I've written a little (4-page) paper about diffeomorphism equivalence and permutation equivalence. It is on my university homepage, here. The argument, though a bit technical, is quite short. A diffeomorphism of a manifold M to itself is a permutation of the points that is an automorphism. A spacetime S is something of the form (M, g, phi_1, ..., phi_n). Suppose h : M -> M is a diffeomorphism of M (i.e., an automorphism). Then we can drag all other fields along by h, and obtain another spacetime, call it h[S]. By construction, S and h[S] are isomorphic. The "gauge equivalence" claim is that S and h[S] are "physically equivalent" solutions. However, a diffeomorphism h is just a special case of permuting the elements of the base set of the manifold. And one can in principle use any permutation one likes. Given a spacetime S and a permutation p, one can drag the topology along too, as well as the metric and other matter fields. Then one gets a spacetime p[S] isomorphic to the first, by construction. The equivalence claim now is that S and p[S] are "physically equivalent" solutions. If so, then perhaps the "gauge symmetry" of GR is not restricted to permutations of the points which are diffeomorphisms. Rather, it involves all permutations of the points: a kind of general permutation symmetry. (I relate this in the paper to Quine's idea that permutations of the interpretation of an interpreted language (using proxy functions) yields an interpreted language which is in some sense indistinguishable from the first.)
Anyway, the paper is short and comments by anyone who works on this kind of thing would be welcome.
UPDATE (May 18th).
After several days checking for any other related literature, I see that John Stachel seems to have made a somewhat similar suggestion in:
- Stachel, J. 2002. "‘The relations between things’ versus ‘the things between relations’: The deeper meaning of the hole argument." In D. Malament (ed.), Reading Natural Philosophy: Essays in the History and Philosophy of Science and Mathematics. Chicago and LaSalle, IL: Open Court.
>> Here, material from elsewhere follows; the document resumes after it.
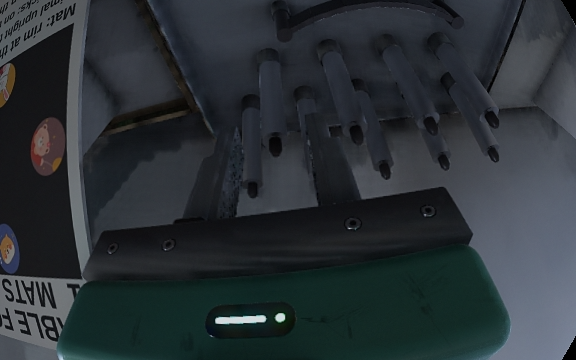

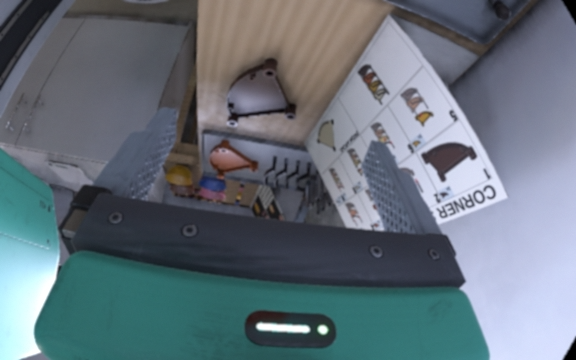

I haven't read this paper yet. Stachel's proposal is discussed in a very interesting 2006 article by Oliver Pooley,
- Pooley, O. 2006. "Points, Particles and Structural Realism", in D. Rickles, S. French & J. Saatsi (eds), The Structural Foundations of Quantum Gravity, Oxford University Press.
This is available here
[Pooley's paper contains a nice discussion of the way to categorically axiomatize a structure M by, in effect, taking the logical conjunction of its diagram (set of atomic sentences true in M, in a language L_M with a name for each ___domain element), adding all inequation clauses saying all the names denote distinct things and that they exhaust the ___domain, and then existentially quantifying the result. For an infinite structure, clearly this is an infinitary formula.]